The effects of DL‐buthionine‐(S,R)‐sulfoximine(BSO) and L‐cysteine(CYS) on cytotoxicity induced by cisplatin(CP) and diclofenac(DIC) in primary cell cultures of hepatocytes and renal tubular epithelial cells(RTEC) isolated from rats or monkeys were studied. Hepatocytes and RTEC were inoculated into collagen coated 96‐well culture plates. After preincubation, a series of concentrations of CP or DIC were added, and 16 h and 4 h prior to CP and DIC, 40 µM BSO and 5 mM CYS were added, respectively. MTT assays were performed to evaluate cytotoxicity(concentrations of drug that inhibited 50% cell growth, IC50).

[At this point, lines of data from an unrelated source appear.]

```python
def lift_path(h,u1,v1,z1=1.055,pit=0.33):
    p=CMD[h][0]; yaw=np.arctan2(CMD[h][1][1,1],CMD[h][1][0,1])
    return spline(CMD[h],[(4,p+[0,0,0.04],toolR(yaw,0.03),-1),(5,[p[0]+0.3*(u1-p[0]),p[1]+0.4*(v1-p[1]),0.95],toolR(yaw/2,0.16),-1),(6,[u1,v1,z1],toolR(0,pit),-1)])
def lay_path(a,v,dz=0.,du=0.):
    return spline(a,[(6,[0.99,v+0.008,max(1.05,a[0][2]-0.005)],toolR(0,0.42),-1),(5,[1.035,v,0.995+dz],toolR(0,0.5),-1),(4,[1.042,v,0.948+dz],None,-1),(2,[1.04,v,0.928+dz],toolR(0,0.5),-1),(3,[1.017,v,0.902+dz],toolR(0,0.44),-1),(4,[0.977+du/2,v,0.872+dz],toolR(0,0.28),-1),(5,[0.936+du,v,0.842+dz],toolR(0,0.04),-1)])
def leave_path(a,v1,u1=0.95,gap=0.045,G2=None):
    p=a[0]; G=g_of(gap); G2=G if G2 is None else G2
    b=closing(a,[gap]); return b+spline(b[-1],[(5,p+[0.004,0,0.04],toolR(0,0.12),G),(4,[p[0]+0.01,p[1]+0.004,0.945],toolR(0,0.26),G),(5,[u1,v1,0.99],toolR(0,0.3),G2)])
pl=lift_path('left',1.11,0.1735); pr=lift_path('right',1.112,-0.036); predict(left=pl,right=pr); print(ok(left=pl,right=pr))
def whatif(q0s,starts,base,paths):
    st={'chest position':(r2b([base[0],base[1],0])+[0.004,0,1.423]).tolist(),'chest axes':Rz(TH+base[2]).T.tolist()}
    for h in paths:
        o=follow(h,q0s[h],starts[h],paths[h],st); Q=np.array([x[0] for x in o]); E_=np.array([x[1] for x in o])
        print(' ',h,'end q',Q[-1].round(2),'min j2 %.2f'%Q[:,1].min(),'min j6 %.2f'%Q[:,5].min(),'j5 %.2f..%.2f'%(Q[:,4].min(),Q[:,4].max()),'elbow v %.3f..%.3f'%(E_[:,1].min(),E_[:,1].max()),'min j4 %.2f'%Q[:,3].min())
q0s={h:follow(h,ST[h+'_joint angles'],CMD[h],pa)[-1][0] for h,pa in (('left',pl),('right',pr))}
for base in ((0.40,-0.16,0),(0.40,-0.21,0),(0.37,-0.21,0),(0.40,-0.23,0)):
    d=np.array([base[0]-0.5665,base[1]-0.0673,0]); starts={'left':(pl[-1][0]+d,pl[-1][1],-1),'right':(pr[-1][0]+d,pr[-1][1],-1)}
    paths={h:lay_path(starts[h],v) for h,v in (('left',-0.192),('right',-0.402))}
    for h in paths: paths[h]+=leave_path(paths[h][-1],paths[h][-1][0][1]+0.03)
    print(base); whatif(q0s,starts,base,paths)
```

CYS made IC50s of CP in rat and monkey RTEC increase up to more than 5 mM, but BSO made IC50s of CP in rat RTEC lower down with bigger magnitude than that in monkey RTEC; similarly, CYS made IC50s of CP in rat hepatocytes increase up to more than 5 mM, but BSO made IC50s lower down with bigger magnitude than that in rat RTEC. However, neither CYS nor BSO had significant effects on all IC50s of DIC in all examined cells. These results suggested that during CP‐induced stress state, rat hepatocytes were more susceptible to changes of GSH level than rat RTEC, and rat RTEC were more dependent on intracellular GSH status than monkey RTEC. DIC‐induced cytotoxicity in RTEC and hepatocytes are independent of GSH level.